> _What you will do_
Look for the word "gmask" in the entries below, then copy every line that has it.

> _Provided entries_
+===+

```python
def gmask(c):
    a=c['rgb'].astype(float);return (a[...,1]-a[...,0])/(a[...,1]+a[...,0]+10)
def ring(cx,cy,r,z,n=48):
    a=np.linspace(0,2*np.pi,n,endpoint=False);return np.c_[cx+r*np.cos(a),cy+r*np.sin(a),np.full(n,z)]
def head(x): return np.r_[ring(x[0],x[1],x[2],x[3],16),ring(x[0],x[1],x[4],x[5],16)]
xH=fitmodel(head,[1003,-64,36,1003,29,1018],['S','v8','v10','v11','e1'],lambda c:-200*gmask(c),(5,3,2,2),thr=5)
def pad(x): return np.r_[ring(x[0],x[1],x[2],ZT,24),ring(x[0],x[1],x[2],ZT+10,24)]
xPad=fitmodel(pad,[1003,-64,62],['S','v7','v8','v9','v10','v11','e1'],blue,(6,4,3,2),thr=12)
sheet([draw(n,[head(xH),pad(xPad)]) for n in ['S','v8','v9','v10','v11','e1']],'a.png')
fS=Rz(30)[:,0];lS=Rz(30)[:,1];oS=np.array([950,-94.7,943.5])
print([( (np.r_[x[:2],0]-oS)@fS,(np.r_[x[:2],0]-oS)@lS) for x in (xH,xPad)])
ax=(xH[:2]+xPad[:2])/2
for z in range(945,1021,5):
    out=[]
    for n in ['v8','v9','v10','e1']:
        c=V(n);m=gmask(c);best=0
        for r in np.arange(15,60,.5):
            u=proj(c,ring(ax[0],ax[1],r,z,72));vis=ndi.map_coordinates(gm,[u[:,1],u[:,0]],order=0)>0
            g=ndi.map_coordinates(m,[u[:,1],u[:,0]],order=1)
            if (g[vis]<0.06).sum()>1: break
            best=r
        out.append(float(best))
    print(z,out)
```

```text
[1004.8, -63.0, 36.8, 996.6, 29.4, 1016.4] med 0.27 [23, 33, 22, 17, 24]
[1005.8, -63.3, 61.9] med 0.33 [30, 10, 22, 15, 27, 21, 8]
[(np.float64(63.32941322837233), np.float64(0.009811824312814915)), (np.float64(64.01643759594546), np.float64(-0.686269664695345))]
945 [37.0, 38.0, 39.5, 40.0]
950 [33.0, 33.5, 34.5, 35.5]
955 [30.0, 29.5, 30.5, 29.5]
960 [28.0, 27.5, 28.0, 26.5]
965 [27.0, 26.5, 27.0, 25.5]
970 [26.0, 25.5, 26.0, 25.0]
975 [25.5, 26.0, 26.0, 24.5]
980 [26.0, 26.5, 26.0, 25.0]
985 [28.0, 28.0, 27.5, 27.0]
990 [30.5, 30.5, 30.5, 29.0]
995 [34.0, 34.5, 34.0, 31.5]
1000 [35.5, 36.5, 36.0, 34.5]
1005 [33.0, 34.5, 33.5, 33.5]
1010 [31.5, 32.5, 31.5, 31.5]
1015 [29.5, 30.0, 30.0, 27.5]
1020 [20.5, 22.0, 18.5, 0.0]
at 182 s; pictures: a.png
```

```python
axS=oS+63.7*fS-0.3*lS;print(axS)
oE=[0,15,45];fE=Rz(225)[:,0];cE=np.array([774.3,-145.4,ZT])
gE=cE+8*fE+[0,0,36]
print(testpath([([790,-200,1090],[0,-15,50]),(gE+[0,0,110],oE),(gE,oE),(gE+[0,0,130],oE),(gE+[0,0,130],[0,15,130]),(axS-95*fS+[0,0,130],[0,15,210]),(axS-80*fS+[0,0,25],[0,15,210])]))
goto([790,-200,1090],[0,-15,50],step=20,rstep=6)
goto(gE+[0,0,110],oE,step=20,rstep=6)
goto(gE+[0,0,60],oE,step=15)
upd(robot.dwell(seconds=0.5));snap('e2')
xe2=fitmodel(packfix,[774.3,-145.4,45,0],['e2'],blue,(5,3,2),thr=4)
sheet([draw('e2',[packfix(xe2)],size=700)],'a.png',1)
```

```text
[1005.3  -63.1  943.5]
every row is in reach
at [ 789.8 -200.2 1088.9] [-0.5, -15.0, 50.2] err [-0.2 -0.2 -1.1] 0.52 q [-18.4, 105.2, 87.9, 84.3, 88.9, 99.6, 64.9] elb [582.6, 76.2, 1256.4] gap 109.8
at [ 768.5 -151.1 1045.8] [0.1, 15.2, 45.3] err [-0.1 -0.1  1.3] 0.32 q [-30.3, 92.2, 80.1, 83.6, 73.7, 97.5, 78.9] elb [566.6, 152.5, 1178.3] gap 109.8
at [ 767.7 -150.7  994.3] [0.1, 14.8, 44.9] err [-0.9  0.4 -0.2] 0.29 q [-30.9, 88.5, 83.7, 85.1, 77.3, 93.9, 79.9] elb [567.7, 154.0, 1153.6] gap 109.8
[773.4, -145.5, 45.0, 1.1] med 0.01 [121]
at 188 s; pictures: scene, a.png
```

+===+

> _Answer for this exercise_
def gmask(c):
xH=fitmodel(head,[1003,-64,36,1003,29,1018],['S','v8','v10','v11','e1'],lambda c:-200*gmask(c),(5,3,2,2),thr=5)
        c=V(n);m=gmask(c);best=0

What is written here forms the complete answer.